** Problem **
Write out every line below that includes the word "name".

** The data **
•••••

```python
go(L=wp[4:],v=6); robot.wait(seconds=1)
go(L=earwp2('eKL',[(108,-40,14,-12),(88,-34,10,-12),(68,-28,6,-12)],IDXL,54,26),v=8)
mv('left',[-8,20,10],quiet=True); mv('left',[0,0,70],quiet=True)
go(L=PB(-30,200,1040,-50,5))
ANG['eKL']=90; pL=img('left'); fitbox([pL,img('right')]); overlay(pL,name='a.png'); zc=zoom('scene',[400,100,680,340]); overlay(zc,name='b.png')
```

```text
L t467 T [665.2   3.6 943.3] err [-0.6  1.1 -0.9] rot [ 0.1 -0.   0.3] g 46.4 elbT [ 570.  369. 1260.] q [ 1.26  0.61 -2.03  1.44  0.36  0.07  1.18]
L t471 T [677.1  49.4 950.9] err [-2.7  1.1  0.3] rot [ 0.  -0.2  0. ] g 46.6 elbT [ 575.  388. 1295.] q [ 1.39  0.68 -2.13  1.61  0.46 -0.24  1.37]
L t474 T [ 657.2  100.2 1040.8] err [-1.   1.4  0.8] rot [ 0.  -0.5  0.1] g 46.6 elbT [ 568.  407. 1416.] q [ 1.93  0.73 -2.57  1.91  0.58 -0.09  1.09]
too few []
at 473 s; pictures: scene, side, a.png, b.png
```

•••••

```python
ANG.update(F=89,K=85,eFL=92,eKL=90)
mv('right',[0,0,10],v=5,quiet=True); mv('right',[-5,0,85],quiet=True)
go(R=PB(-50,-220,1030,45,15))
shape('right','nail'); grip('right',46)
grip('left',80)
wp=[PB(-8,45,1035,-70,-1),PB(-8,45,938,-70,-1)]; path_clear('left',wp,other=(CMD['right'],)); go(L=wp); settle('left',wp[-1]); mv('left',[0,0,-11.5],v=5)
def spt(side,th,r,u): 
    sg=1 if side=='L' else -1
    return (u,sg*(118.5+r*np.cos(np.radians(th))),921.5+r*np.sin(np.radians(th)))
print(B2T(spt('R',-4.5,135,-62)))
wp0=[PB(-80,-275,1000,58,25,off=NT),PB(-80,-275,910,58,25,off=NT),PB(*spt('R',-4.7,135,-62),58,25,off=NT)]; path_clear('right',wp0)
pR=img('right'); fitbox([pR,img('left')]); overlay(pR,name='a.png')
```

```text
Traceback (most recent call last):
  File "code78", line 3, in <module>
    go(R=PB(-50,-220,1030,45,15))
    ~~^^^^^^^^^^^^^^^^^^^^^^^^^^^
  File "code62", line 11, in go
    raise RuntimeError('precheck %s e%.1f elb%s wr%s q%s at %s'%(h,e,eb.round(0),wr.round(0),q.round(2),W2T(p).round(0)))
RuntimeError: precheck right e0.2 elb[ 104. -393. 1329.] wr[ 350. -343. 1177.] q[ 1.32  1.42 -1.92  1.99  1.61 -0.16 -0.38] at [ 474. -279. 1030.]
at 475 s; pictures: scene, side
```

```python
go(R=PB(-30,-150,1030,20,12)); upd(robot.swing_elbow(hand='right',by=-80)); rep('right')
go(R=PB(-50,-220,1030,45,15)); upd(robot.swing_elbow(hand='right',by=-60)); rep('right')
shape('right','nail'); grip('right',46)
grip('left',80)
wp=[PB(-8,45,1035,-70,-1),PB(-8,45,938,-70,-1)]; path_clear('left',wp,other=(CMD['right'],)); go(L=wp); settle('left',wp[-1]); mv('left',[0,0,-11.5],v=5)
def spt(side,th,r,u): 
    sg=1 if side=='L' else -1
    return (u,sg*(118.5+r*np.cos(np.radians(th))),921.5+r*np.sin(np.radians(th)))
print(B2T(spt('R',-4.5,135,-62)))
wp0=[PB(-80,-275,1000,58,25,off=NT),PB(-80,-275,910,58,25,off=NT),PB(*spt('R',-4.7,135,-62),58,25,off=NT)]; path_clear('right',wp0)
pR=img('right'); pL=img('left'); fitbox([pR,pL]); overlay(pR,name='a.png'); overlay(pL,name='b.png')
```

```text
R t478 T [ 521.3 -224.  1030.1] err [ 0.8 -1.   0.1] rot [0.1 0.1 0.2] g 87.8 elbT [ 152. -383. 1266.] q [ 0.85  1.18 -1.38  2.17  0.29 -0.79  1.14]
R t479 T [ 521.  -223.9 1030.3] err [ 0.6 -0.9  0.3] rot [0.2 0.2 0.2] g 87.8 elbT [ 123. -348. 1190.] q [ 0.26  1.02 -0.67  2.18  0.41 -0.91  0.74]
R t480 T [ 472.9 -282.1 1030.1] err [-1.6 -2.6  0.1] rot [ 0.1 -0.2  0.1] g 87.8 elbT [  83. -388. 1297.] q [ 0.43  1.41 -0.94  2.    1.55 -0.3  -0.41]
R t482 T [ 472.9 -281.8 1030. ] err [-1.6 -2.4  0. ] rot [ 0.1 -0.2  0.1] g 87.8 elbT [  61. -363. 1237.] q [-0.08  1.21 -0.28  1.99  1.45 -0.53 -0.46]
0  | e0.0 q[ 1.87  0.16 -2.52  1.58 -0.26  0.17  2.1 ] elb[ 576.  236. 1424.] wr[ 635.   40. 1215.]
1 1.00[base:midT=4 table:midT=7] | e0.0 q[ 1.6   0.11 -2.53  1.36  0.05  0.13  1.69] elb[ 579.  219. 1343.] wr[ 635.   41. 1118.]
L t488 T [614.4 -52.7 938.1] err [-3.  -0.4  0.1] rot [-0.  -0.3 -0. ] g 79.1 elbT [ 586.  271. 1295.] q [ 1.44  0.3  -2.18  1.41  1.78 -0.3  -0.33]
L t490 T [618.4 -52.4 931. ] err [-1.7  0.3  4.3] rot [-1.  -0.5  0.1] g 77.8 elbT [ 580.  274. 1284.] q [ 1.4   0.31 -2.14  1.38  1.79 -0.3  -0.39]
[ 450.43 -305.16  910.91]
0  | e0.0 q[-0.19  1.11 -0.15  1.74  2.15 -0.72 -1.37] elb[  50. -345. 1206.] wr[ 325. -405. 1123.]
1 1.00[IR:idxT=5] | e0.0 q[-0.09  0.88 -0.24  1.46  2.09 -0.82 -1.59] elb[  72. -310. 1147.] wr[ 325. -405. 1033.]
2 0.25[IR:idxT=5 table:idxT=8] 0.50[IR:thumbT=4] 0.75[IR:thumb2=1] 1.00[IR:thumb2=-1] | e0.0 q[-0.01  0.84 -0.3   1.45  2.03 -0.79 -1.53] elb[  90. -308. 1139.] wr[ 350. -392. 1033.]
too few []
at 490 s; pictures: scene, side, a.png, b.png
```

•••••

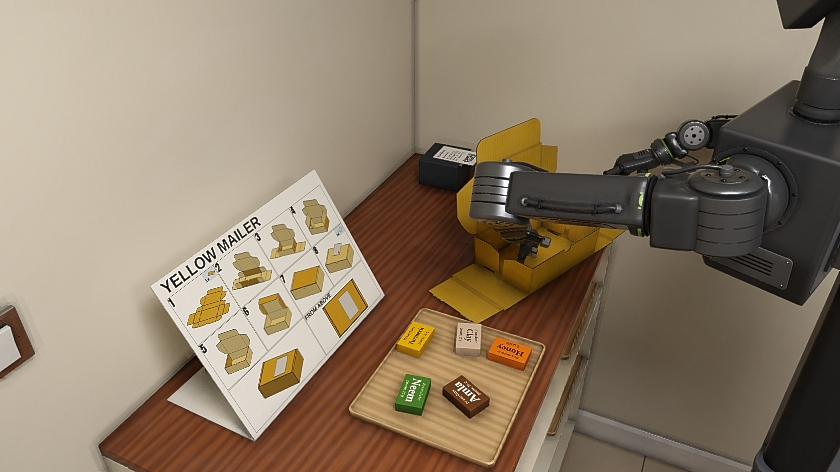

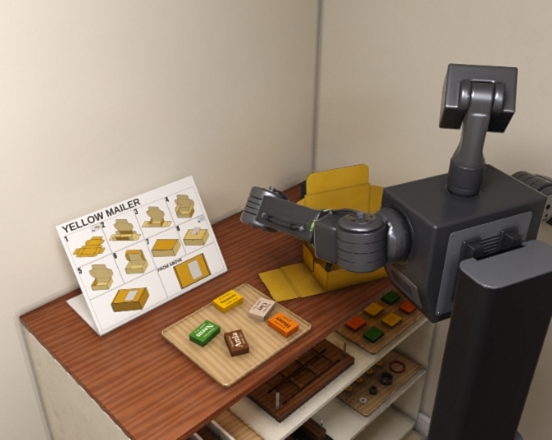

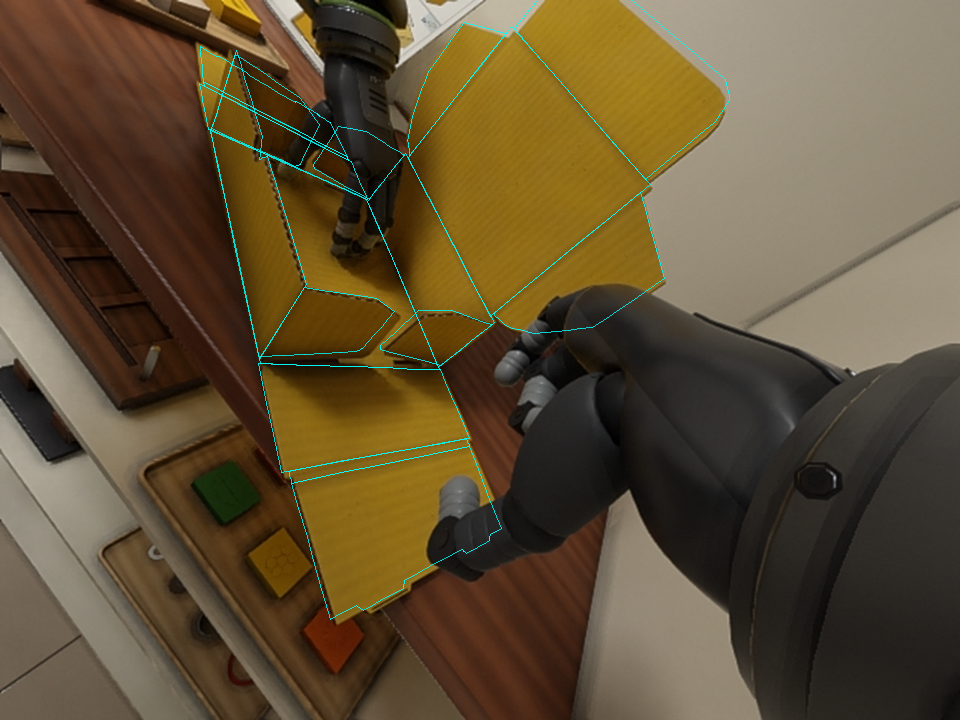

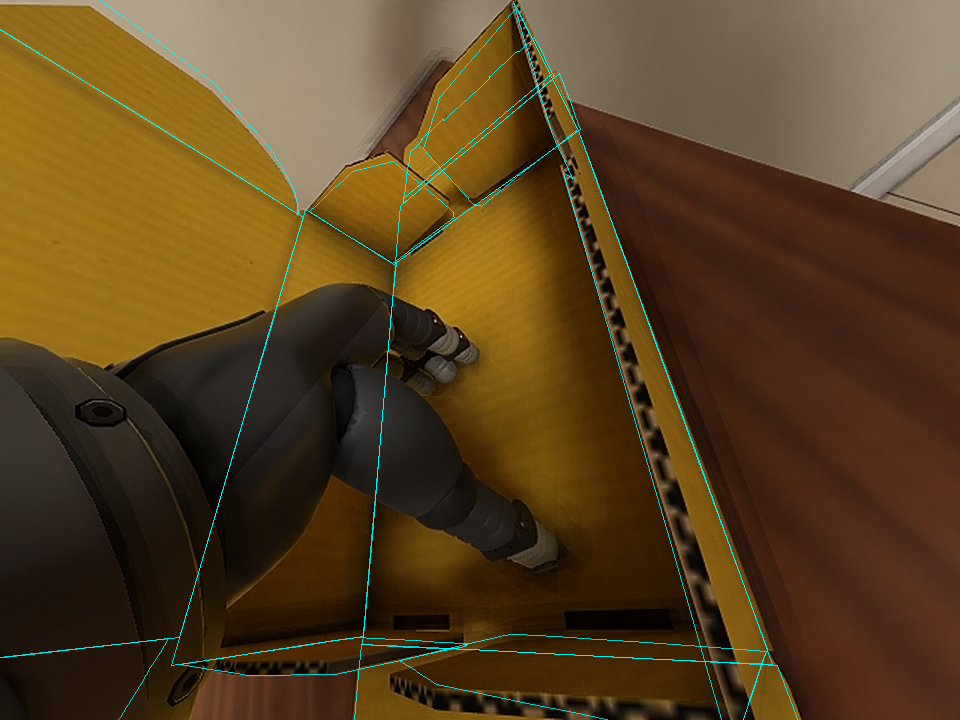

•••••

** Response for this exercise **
ANG['eKL']=90; pL=img('left'); fitbox([pL,img('right')]); overlay(pL,name='a.png'); zc=zoom('scene',[400,100,680,340]); overlay(zc,name='b.png')
pR=img('right'); fitbox([pR,img('left')]); overlay(pR,name='a.png')
pR=img('right'); pL=img('left'); fitbox([pR,pL]); overlay(pR,name='a.png'); overlay(pL,name='b.png')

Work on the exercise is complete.